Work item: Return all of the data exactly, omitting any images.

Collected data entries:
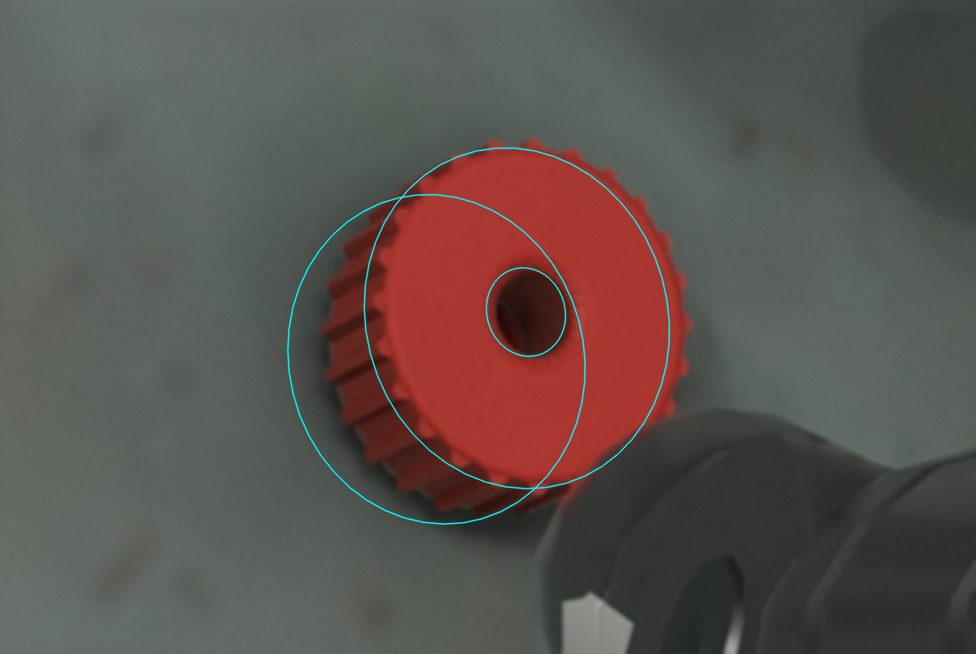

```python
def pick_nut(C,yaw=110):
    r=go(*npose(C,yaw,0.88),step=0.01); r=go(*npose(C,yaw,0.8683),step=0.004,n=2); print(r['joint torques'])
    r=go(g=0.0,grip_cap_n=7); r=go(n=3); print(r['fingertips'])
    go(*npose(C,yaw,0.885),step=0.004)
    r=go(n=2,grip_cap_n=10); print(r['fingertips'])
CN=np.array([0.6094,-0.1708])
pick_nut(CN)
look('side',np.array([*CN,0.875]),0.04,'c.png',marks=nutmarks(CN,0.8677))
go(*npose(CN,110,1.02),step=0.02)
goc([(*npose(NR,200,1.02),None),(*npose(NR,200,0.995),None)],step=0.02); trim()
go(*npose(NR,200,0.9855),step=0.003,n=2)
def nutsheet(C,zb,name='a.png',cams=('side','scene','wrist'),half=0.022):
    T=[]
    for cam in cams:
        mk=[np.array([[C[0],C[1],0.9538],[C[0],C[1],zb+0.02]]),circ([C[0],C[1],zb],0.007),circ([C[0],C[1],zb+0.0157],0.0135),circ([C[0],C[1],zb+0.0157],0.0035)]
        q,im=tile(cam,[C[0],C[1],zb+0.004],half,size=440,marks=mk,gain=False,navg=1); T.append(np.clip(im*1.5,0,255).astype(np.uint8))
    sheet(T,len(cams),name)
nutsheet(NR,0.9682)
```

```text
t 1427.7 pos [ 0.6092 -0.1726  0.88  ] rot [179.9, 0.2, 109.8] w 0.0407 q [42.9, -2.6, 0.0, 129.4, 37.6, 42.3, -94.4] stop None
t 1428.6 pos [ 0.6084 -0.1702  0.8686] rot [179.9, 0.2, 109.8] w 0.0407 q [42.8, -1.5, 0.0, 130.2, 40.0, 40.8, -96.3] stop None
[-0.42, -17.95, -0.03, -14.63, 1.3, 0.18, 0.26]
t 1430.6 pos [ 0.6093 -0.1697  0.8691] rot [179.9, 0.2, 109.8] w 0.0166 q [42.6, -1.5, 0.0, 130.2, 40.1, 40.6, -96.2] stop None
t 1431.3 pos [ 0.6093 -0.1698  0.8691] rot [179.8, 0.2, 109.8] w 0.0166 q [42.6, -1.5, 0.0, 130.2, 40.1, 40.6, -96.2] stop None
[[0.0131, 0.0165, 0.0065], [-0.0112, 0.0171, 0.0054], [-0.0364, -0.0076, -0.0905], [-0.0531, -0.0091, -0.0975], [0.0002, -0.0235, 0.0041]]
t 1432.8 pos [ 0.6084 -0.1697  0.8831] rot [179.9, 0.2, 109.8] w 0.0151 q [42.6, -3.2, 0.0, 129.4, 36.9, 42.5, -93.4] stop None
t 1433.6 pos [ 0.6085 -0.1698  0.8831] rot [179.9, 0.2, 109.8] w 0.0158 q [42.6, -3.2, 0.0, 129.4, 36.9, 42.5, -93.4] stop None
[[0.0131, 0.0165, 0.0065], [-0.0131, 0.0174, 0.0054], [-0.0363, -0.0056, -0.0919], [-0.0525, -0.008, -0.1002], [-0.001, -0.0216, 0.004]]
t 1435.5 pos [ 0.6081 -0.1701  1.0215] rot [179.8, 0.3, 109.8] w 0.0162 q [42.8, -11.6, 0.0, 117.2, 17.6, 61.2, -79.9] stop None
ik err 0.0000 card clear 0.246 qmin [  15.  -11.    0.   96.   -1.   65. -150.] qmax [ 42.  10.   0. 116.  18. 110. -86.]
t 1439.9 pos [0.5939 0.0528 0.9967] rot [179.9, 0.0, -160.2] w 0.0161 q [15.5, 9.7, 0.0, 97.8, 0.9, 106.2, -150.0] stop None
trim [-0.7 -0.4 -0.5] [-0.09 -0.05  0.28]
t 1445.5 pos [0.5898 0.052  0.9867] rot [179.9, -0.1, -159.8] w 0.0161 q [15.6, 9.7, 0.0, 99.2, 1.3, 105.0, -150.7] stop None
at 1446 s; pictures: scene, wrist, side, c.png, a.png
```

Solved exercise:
```python
def pick_nut(C,yaw=110):
    r=go(*npose(C,yaw,0.88),step=0.01); r=go(*npose(C,yaw,0.8683),step=0.004,n=2); print(r['joint torques'])
    r=go(g=0.0,grip_cap_n=7); r=go(n=3); print(r['fingertips'])
    go(*npose(C,yaw,0.885),step=0.004)
    r=go(n=2,grip_cap_n=10); print(r['fingertips'])
CN=np.array([0.6094,-0.1708])
pick_nut(CN)
look('side',np.array([*CN,0.875]),0.04,'c.png',marks=nutmarks(CN,0.8677))
go(*npose(CN,110,1.02),step=0.02)
goc([(*npose(NR,200,1.02),None),(*npose(NR,200,0.995),None)],step=0.02); trim()
go(*npose(NR,200,0.9855),step=0.003,n=2)
def nutsheet(C,zb,name='a.png',cams=('side','scene','wrist'),half=0.022):
    T=[]
    for cam in cams:
        mk=[np.array([[C[0],C[1],0.9538],[C[0],C[1],zb+0.02]]),circ([C[0],C[1],zb],0.007),circ([C[0],C[1],zb+0.0157],0.0135),circ([C[0],C[1],zb+0.0157],0.0035)]
        q,im=tile(cam,[C[0],C[1],zb+0.004],half,size=440,marks=mk,gain=False,navg=1); T.append(np.clip(im*1.5,0,255).astype(np.uint8))
    sheet(T,len(cams),name)
nutsheet(NR,0.9682)
```

```text
t 1427.7 pos [ 0.6092 -0.1726  0.88  ] rot [179.9, 0.2, 109.8] w 0.0407 q [42.9, -2.6, 0.0, 129.4, 37.6, 42.3, -94.4] stop None
t 1428.6 pos [ 0.6084 -0.1702  0.8686] rot [179.9, 0.2, 109.8] w 0.0407 q [42.8, -1.5, 0.0, 130.2, 40.0, 40.8, -96.3] stop None
[-0.42, -17.95, -0.03, -14.63, 1.3, 0.18, 0.26]
t 1430.6 pos [ 0.6093 -0.1697  0.8691] rot [179.9, 0.2, 109.8] w 0.0166 q [42.6, -1.5, 0.0, 130.2, 40.1, 40.6, -96.2] stop None
t 1431.3 pos [ 0.6093 -0.1698  0.8691] rot [179.8, 0.2, 109.8] w 0.0166 q [42.6, -1.5, 0.0, 130.2, 40.1, 40.6, -96.2] stop None
[[0.0131, 0.0165, 0.0065], [-0.0112, 0.0171, 0.0054], [-0.0364, -0.0076, -0.0905], [-0.0531, -0.0091, -0.0975], [0.0002, -0.0235, 0.0041]]
t 1432.8 pos [ 0.6084 -0.1697  0.8831] rot [179.9, 0.2, 109.8] w 0.0151 q [42.6, -3.2, 0.0, 129.4, 36.9, 42.5, -93.4] stop None
t 1433.6 pos [ 0.6085 -0.1698  0.8831] rot [179.9, 0.2, 109.8] w 0.0158 q [42.6, -3.2, 0.0, 129.4, 36.9, 42.5, -93.4] stop None
[[0.0131, 0.0165, 0.0065], [-0.0131, 0.0174, 0.0054], [-0.0363, -0.0056, -0.0919], [-0.0525, -0.008, -0.1002], [-0.001, -0.0216, 0.004]]
t 1435.5 pos [ 0.6081 -0.1701  1.0215] rot [179.8, 0.3, 109.8] w 0.0162 q [42.8, -11.6, 0.0, 117.2, 17.6, 61.2, -79.9] stop None
ik err 0.0000 card clear 0.246 qmin [  15.  -11.    0.   96.   -1.   65. -150.] qmax [ 42.  10.   0. 116.  18. 110. -86.]
t 1439.9 pos [0.5939 0.0528 0.9967] rot [179.9, 0.0, -160.2] w 0.0161 q [15.5, 9.7, 0.0, 97.8, 0.9, 106.2, -150.0] stop None
trim [-0.7 -0.4 -0.5] [-0.09 -0.05  0.28]
t 1445.5 pos [0.5898 0.052  0.9867] rot [179.9, -0.1, -159.8] w 0.0161 q [15.6, 9.7, 0.0, 99.2, 1.3, 105.0, -150.7] stop None
at 1446 s; pictures: scene, wrist, side, c.png, a.png
```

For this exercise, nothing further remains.